Although he wrote it back in 2001, eminent biblical scholar Marcus Borg declared, “Conflict about the Bible is the single most divisive issue among Christians in North America today.” We don’t know if he would say the same thing now, for, alas, he died in January. (In March I wrote about him here).
Today, though, it seems to me that the most divisive issue among Christians is same-sex marriage—but that squabble is largely because of opposing understandings of how to read and interpret the Bible.
Borg’s book is titled “Reading the Bible Again for the First Time: Taking the Bible Seriously but Not Literally.” In many ways it is similar to another good book written three-quarters of a century earlier: Harry Emerson Fosdick’s “The Modern Use of the Bible” (1924).
Recently, I have looked through another excellent book on this subject: N. T. Wright’s “Scripture and the Authority of God: How to Read the Bible Today” (2011). And then there is a new book which I haven’t seen yet: Harvey Cox’s “How to Read the Bible”—but I have read Jonathan Merritt’s informative interview with Cox about his book. (That interview was published last month here.)
If more people had read and heeded Fosdick’s book, many of the needless “Bible wars” of recent decades could have been avoided—and maybe the newer books would not have been necessary.
Fosdick wrote about two parties in the churches: one which thinks that “the essence of Christianity is its original mental frameworks; the other party is convinced that the essence of Christianity is its abiding experiences” (p. 102).
There are some who still today see the Bible as a rulebook. That seems to be their primary “mental framework.” The issue of same-sex marriage, for example, is decided by the rules, the prohibitions, the condemnatory words found in the Bible and considered binding at all times and places.
Others of us see the Bible as a record of God’s grace, a book abounding with the good news of life, love, light, and liberty—the 4Ls that I have emphasized for years. Those are the “abiding experiences” that we find in the Bible and seek to live by today.
When I read the many anti-gay or anti-same-sex marriage arguments from conservative Christians, I see that they are legalistically holding on to the mental framework of the past, but I have trouble seeing how they are upholding the abiding experience of a gracious God.
Certainly the Bible contains condemnation of sin, that which destroys a proper relationship with God and which injures others as well as oneself. That is, the Bible condemns such sins as pride, greed, idolatry, and injustice.
All human actions that devalue others—treating people like things, exploiting them, using them for one’s own selfish ends, etc.—are all expressions of human sinfulness. It is most likely that the only type of homosexual activity condemned in the Bible were those kinds of actions. And there was, no doubt, that kind of activity then.

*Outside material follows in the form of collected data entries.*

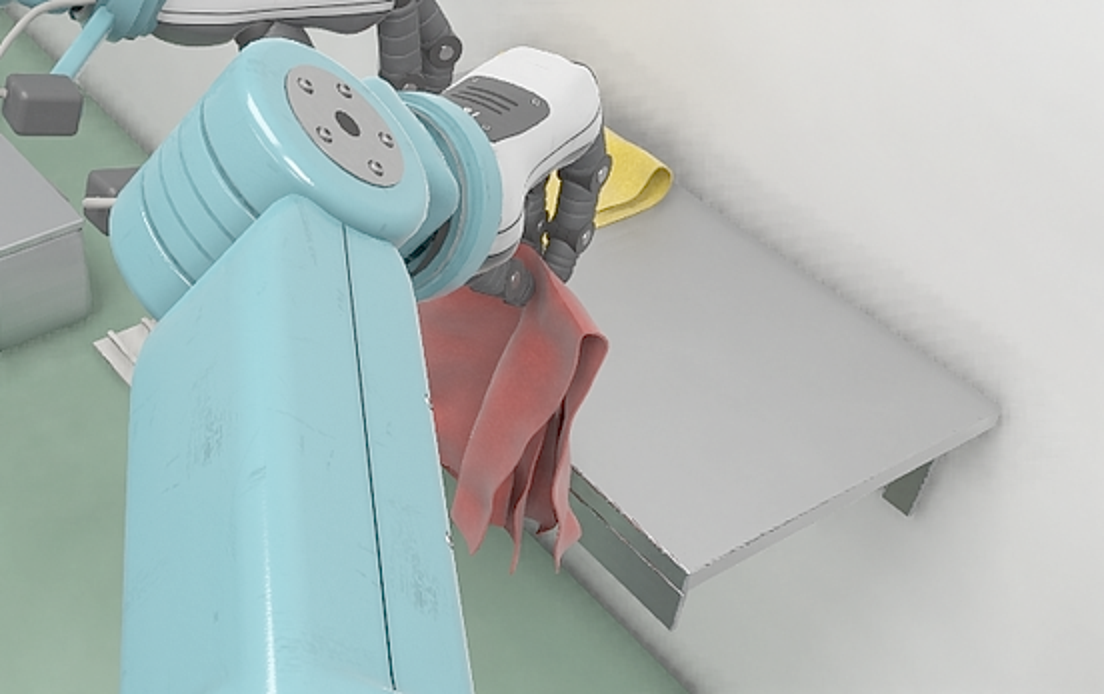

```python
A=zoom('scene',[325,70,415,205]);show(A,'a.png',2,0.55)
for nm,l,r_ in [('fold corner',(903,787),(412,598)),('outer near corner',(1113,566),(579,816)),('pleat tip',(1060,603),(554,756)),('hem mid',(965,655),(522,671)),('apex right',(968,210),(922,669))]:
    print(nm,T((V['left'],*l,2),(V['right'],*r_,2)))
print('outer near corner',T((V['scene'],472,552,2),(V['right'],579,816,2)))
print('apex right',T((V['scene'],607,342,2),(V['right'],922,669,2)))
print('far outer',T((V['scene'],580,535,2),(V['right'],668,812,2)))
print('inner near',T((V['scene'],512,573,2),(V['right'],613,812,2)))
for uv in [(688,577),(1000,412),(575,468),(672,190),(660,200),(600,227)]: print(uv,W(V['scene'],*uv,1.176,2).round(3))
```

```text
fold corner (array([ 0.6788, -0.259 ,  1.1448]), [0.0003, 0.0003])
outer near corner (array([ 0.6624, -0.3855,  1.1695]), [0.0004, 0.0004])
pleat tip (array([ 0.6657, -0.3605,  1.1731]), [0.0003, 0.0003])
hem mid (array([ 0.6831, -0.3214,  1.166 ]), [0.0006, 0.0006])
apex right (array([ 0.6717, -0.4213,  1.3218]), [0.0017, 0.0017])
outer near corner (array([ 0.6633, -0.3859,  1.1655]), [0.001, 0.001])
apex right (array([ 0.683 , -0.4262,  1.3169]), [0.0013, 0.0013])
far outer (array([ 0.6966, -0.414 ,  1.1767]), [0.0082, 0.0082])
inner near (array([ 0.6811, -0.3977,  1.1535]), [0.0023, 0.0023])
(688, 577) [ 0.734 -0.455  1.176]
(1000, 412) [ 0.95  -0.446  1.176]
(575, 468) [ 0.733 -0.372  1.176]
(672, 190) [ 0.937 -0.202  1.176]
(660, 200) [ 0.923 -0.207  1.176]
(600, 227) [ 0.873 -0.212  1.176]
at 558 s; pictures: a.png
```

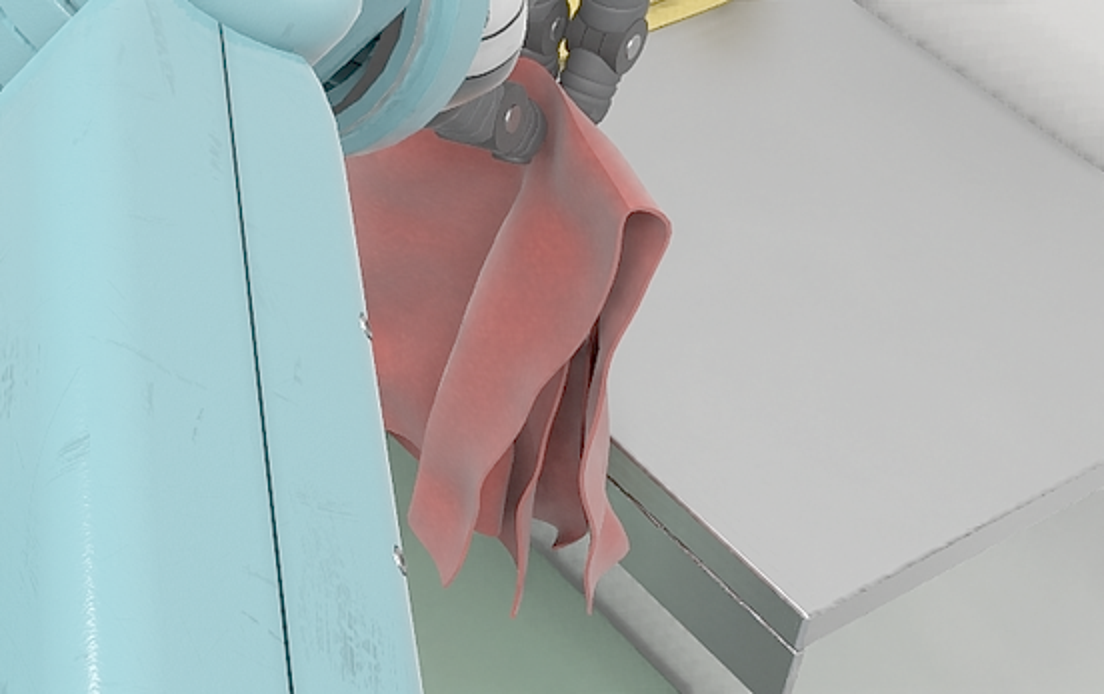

And there still is. But that certainly doesn’t mean that all homosexual activity is of that nature.
The Bible’s condemnation of the sinful treatment of others is not a reasonable basis for rejecting same-sex marriage between consenting adults who seek to live a life of covenanted commitment to each other.
The abiding experience of God’s grace for all people, including those who wish to be in a committed same-sex relationship, should surely not be defined by people who read the Bible with the mental framework of an era long past.